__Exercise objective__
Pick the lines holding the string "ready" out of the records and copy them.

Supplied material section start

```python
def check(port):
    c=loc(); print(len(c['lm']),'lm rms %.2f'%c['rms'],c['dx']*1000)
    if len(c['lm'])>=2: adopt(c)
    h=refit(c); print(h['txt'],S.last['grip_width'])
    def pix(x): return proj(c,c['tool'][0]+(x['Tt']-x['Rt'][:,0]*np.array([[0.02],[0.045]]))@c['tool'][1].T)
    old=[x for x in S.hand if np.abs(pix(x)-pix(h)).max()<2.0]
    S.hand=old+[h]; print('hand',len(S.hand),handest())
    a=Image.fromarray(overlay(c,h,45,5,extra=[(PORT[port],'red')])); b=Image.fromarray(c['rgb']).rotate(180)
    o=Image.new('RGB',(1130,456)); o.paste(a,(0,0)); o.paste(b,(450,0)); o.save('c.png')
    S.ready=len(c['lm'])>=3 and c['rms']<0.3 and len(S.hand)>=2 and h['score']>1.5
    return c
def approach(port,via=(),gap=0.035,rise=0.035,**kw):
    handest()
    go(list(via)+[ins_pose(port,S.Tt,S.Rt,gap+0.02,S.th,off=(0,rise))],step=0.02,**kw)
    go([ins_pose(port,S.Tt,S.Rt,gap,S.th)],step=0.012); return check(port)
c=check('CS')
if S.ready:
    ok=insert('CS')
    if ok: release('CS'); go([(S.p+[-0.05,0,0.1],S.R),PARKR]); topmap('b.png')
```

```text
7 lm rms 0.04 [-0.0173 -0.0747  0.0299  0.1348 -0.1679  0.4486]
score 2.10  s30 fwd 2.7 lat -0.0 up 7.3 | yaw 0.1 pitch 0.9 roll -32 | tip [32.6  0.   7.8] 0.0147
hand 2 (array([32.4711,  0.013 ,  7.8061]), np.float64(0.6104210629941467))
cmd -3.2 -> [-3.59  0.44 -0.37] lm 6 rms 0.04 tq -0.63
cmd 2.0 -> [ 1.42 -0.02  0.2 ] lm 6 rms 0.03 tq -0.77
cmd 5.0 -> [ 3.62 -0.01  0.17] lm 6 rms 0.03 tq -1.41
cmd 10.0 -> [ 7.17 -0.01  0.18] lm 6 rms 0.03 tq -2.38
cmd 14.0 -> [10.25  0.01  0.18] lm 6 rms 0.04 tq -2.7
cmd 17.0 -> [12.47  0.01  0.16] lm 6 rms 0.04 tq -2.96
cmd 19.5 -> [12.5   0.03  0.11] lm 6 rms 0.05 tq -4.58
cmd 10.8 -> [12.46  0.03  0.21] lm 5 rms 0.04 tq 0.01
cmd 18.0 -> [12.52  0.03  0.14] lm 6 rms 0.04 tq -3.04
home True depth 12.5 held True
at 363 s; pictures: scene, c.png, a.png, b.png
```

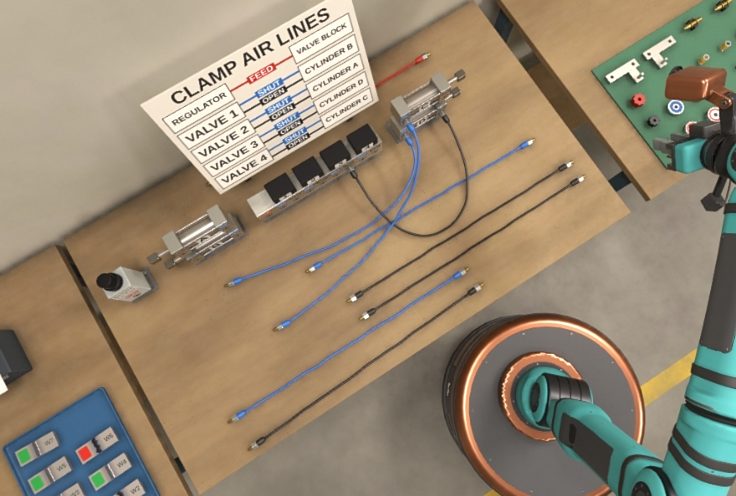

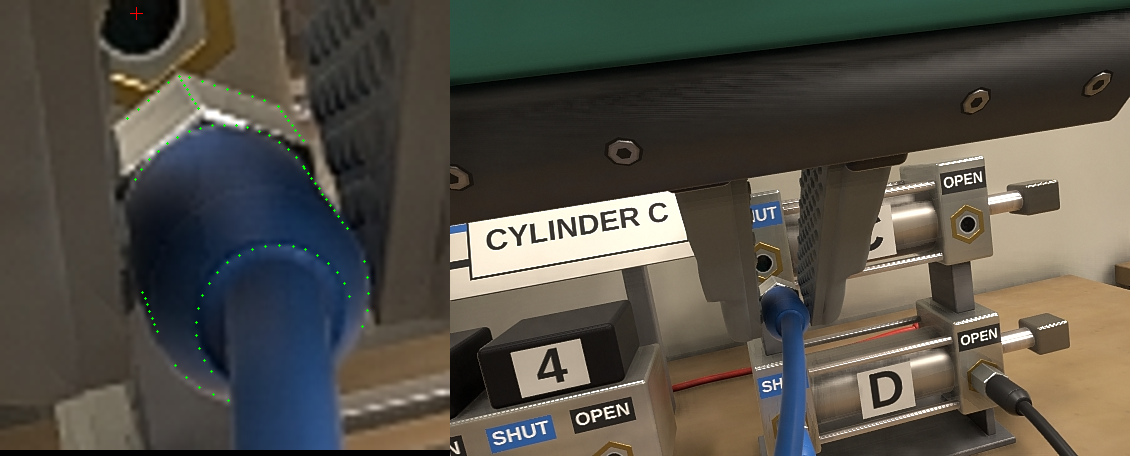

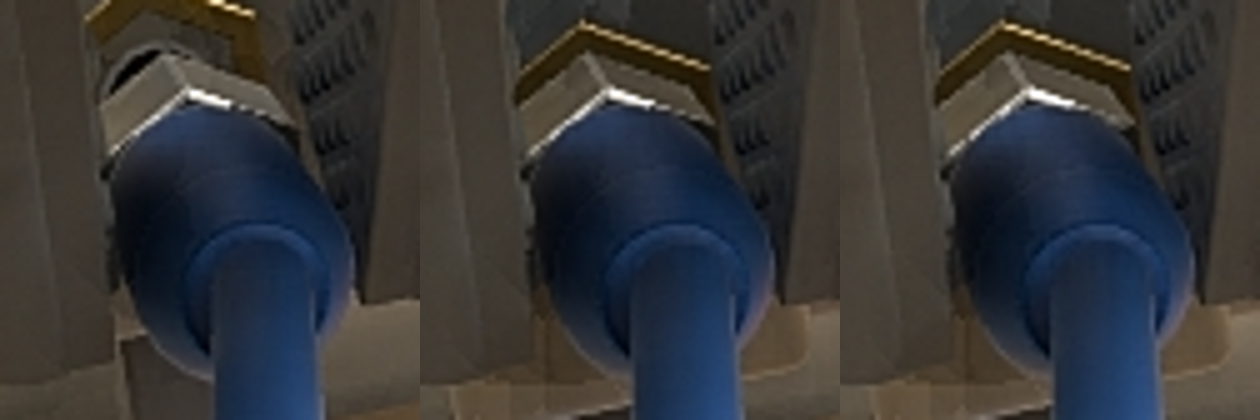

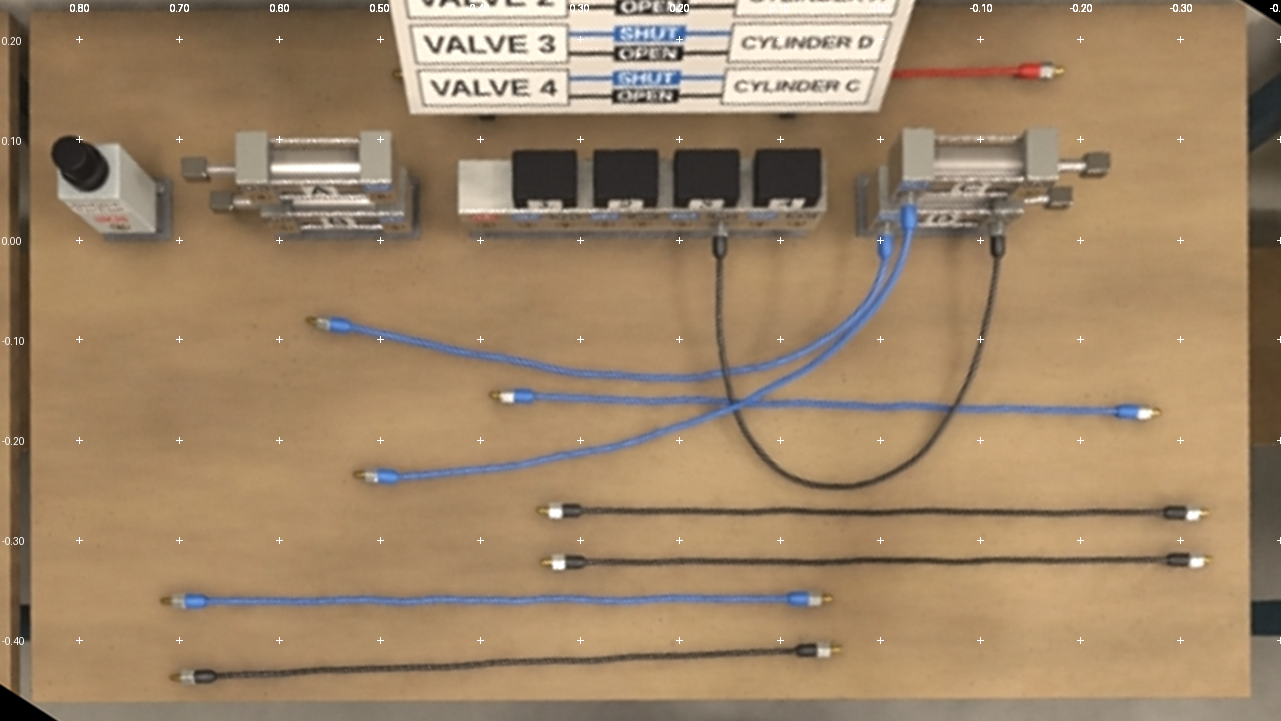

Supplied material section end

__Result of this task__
    S.ready=len(c['lm'])>=3 and c['rms']<0.3 and len(S.hand)>=2 and h['score']>1.5
if S.ready:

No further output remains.